Die Schleusenvorkammer des Kreuzers war klein und im Moment mehr als unbequem, da eine ganze Anzahl grün uniformierter Monitore darin herumstand und neugierig in einem eigenartig aussehenden Mechanismus herumstocherte — offenbar einem Wrackteil — der auf dem Boden lag. Worte im technischen Jargon eines halben Dutzends der Spezialisten schwirrten hin und her, und niemand achtete auf den Arzt und seinen Begleiter, bis Conway sich zweimal laut räusperte. Dann löste sich ein Offizier mit Majorsinsignien — ein hagerer Mann mit bereits ergrautem Haar — aus dem Gespräch und kam auf die beiden zu.
„Summerfield, Kapitän“, sagte er und sah sich noch einmal nach dem Ding auf dem Boden um. „Sie sind vermutlich die Wunderdoktoren vom Hospital drüben?“
Conway war gereizt. Er verstand natürlich, wie diese Leute fühlten — ein Wrack eines interstellaren Schiffes, das einer unbekannten, fremden Kultur gehörte, war natürlich ein seltener Fund, eine technologische Schatzkammer, deren Wert niemand ermessen konnte. Aber Conway war völlig anders orientiert; fremde Artefakte rangierten in ihrer Bedeutung erst weit nach dem Studium, der Untersuchung und der Wiederherstellung fremden Lebens. Und deshalb kam er sofort zur Sache.
„Kapitän Summerfield“, sagte er scharf, „wir müssen die Umweltbedingungen dieses Überlebenden so schnell wie möglich ermitteln und reproduzieren — und zwar sowohl im Hospital als auch in dem Raumtaxi, das es dorthin bringen wird. Können wir jemand bekommen, der uns das Wrack zeigen kann? Möglichst einen Offizier, der sich…“
„Natürlich“, unterbrach ihn Summerfield.

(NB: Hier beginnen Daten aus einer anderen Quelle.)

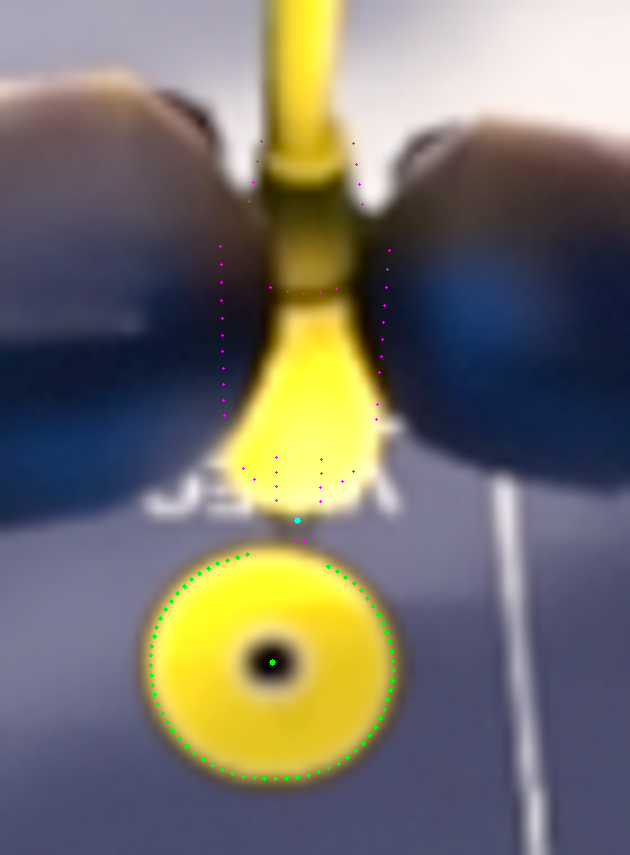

Er sah aus, als wollte er etwas sagen, zuckte dann aber die Achseln und wandte sich um. „Hendricks!“ bellte er. Ein Leutnant, der die untere Hälfte eines Raumanzuges trug und einen etwas verstörten Eindruck machte, trat zu ihnen. Der Kapitän stellte ihn schnell vor und kehrte dann zu dem rätselhaften Ding auf dem Boden zurück.
„Wir werden schwere Anzüge brauchen“, sagte Hendricks. „Für Sie habe ich etwas, Dr. Conway, aber Dr. Kursedd ist ein DBLF…“
„Macht nichts“, warf Kursedd ein. „Ich habe einen Anzug im Taxi. Lassen Sie mir fünf Minuten Zeit.“
Der DBLF schlängelte sich auf die Luftschleuse zu, und sein Pelz hob und senkte sich in langsamen Wellen. Conway hatte schon Hendricks’ Fehler hinsichtlich Kursedds Titel verbessern wollen, hatte sich dann aber daran erinnert, daß der Gebrauch des Titels in dem DBLF offenbar eine Hochstimmung erzeugt hatte — irgend etwas mußte doch dieses Sträuben seines Pelzes bedeuten. Ob freilich dieser Ausdruck Freude und Stolz, daß man ihn als Arzt ansah, bedeutete oder ob das Wesen einfach versuchte, sich vor Lachen eines seiner vierunddreißig Beine auszureißen, wußte er nicht. Aber wichtig war das ohnehin nicht, und so beschloß Conway, gar nichts zu sagen.